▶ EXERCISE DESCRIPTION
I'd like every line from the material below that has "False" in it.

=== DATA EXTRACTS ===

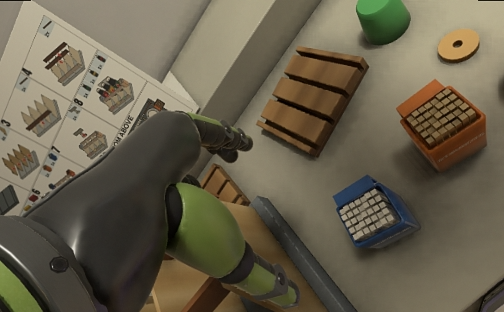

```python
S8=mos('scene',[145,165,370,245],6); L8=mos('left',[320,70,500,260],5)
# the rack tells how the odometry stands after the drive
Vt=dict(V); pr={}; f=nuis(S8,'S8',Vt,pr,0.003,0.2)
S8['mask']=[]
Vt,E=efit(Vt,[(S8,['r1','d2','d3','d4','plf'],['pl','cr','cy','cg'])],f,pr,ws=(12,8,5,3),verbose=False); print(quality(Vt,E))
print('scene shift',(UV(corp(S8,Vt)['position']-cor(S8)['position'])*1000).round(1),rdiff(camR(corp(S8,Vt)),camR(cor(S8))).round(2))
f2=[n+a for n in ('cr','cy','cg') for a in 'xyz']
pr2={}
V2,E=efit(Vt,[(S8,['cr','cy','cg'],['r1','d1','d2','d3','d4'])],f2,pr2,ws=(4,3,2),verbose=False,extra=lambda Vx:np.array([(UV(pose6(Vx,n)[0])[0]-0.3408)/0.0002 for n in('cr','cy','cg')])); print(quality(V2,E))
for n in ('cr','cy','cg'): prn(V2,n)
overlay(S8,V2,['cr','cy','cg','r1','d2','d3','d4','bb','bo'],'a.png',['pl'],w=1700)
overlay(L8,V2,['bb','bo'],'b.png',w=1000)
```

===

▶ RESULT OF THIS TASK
Vt,E=efit(Vt,[(S8,['r1','d2','d3','d4','plf'],['pl','cr','cy','cg'])],f,pr,ws=(12,8,5,3),verbose=False); print(quality(Vt,E))
V2,E=efit(Vt,[(S8,['cr','cy','cg'],['r1','d1','d2','d3','d4'])],f2,pr2,ws=(4,3,2),verbose=False,extra=lambda Vx:np.array([(UV(pose6(Vx,n)[0])[0]-0.3408)/0.0002 for n in('cr','cy','cg')])); print(quality(V2,E))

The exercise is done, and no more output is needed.